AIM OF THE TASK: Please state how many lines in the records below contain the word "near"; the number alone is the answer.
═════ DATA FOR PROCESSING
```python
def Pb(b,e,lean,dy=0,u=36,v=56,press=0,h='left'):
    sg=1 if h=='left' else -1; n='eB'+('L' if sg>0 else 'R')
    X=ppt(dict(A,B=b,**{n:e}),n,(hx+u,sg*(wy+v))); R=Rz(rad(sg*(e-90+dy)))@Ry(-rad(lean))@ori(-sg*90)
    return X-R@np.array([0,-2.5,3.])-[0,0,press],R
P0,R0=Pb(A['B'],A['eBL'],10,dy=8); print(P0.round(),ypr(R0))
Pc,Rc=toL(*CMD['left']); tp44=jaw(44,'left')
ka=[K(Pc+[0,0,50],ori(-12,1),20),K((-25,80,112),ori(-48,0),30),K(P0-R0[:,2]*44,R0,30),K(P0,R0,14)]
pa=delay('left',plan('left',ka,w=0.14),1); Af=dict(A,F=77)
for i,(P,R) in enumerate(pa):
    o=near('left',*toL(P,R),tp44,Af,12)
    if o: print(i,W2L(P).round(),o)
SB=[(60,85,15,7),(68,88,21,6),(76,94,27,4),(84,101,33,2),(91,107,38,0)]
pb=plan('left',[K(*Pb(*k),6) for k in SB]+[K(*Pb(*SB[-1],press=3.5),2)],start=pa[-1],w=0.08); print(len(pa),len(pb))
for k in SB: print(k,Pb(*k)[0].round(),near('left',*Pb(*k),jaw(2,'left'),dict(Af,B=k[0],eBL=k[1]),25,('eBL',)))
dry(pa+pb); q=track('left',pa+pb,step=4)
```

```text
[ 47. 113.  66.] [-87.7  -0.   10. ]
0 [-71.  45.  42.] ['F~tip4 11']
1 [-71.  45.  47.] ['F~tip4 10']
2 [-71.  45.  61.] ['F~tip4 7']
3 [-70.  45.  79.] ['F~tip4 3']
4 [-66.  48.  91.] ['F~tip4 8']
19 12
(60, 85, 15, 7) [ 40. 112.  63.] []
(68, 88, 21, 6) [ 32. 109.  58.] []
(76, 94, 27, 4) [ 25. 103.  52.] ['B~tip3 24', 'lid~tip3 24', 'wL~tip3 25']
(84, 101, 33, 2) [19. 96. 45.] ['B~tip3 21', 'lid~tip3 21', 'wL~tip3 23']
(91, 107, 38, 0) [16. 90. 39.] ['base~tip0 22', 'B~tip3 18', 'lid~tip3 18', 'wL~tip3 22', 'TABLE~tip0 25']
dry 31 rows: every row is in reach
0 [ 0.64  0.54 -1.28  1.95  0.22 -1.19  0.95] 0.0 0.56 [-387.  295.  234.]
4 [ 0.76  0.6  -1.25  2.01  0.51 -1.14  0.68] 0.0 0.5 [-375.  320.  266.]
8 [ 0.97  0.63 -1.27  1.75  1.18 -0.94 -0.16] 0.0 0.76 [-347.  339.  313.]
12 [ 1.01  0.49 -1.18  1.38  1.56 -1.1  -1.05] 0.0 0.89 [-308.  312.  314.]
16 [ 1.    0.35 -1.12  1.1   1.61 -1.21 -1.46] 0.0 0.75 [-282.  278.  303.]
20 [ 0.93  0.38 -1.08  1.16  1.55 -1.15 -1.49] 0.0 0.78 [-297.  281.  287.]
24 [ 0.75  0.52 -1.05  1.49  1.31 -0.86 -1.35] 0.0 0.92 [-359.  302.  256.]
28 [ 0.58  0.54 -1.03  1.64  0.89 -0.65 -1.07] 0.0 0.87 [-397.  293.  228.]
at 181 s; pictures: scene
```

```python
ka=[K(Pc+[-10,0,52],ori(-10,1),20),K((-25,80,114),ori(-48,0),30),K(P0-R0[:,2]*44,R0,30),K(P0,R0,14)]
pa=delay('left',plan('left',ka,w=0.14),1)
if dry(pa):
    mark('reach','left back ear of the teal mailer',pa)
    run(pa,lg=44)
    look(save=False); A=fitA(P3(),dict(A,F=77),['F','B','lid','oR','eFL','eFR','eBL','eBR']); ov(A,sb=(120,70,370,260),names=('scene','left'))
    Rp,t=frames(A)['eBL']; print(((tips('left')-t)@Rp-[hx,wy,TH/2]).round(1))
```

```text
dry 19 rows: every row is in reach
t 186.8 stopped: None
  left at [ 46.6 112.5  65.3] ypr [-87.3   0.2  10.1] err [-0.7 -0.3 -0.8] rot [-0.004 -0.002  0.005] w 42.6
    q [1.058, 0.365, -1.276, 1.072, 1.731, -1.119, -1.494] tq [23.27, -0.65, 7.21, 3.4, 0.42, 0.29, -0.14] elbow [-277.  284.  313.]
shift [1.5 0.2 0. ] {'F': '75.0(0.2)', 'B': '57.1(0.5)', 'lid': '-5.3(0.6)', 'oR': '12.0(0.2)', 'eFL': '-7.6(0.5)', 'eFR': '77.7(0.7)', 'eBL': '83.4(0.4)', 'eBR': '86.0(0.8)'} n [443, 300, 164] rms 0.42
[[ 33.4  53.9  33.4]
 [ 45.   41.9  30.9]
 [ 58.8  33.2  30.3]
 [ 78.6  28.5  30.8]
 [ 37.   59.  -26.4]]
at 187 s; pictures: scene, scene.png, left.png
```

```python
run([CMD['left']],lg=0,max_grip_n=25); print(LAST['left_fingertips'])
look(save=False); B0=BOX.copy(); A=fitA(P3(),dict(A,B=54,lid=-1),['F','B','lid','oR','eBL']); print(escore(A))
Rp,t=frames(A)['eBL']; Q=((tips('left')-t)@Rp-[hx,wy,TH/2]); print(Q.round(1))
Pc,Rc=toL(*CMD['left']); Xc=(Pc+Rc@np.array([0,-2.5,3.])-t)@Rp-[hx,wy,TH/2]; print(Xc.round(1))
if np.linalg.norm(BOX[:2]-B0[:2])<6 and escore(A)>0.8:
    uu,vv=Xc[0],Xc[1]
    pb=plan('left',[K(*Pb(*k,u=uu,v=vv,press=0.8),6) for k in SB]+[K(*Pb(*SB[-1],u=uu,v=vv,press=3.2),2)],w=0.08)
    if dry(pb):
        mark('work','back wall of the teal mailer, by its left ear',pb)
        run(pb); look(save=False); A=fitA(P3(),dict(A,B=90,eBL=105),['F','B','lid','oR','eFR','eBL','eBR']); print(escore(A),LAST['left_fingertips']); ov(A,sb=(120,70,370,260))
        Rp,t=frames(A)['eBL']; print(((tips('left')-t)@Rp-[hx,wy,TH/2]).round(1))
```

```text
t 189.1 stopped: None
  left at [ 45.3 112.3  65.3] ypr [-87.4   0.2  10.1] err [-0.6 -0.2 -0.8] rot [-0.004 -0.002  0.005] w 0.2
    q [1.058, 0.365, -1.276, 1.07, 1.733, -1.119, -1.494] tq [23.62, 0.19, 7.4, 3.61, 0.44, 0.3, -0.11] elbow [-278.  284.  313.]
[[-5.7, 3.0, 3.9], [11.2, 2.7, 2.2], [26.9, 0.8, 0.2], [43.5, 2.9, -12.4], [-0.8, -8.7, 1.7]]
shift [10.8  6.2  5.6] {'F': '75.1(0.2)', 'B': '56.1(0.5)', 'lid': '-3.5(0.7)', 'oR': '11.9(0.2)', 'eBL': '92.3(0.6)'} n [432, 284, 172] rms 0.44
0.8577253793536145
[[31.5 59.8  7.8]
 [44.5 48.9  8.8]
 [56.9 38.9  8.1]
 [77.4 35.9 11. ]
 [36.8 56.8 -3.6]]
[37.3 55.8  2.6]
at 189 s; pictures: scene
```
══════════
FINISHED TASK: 2